Australian rules footballer and coach

Phillip Pinnell (born 7 January 1951) is a former Australian rules footballer who played for the Carlton Football Club and Melbourne Football Club in the Victorian Football League (VFL).

Officially recorded with a playing height of 189 cm, Pinnell was a versatile footballer who spent most of his career playing either on the wing or in defence. He was described as having good pace, marking skills and big-game temperament, as evidenced by his efforts in several finals matches for Carlton.

Pinnell was a defender but started off as a winger when he debuted for Carlton in 1969. He played in that season's losing grand final against Richmond.

Pinnell continued his good form in 1970, playing 21 games during the home-and-away season. He missed selection in the Second Semi-final and the Preliminary final but was recalled to replace Bryan Quirk who had failed to recover in time from a shoulder injury sustained in the Preliminary final. Pinnell, like most of his teammates, struggled to have an impact in the first half, but after being encouraged to take the game on by coach Barassi, responded well to be part of the premiership team. In 1972, he was unable to play in the Blues' Grand Final victory after dislocating his knee cap in replay of the second semi-final against Richmond. He would recover to play in the 1973 VFL Grand Final, which Carlton lost. Before he was 22 he had played in three grand finals but despite playing for another decade he would not appear in another decider.

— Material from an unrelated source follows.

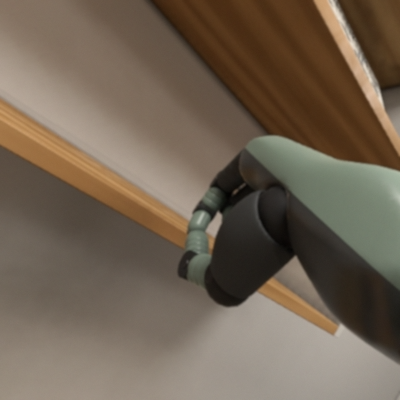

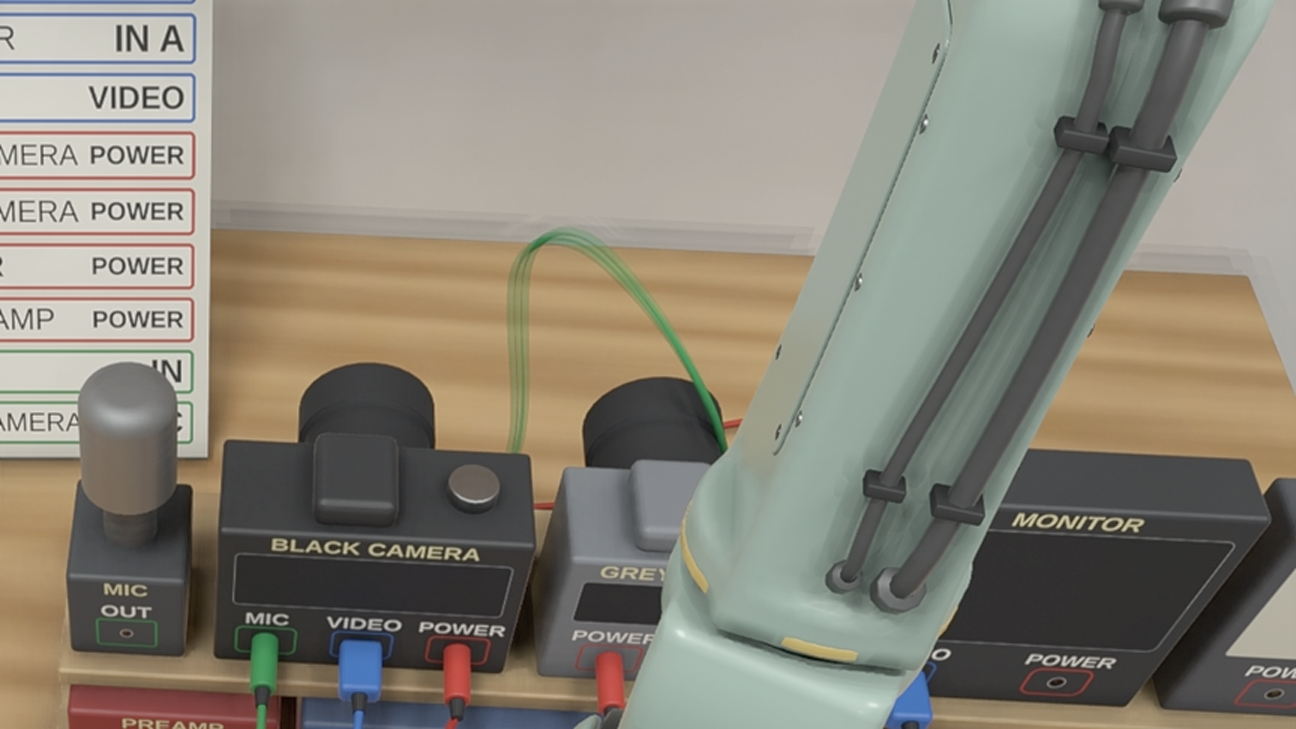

Pinnell was traded to Melbourne in 1979 before playing his last game of League football in 1981.

In 1982, he served as the captain-coach of the Springvale Football Club in its inaugural season in the Victorian Football Association (VFA) Second Division.

==Personal life==
In the 1990s, Pinnell was the Head of Middle School at Wesley College, Prahran and also taught mathematics.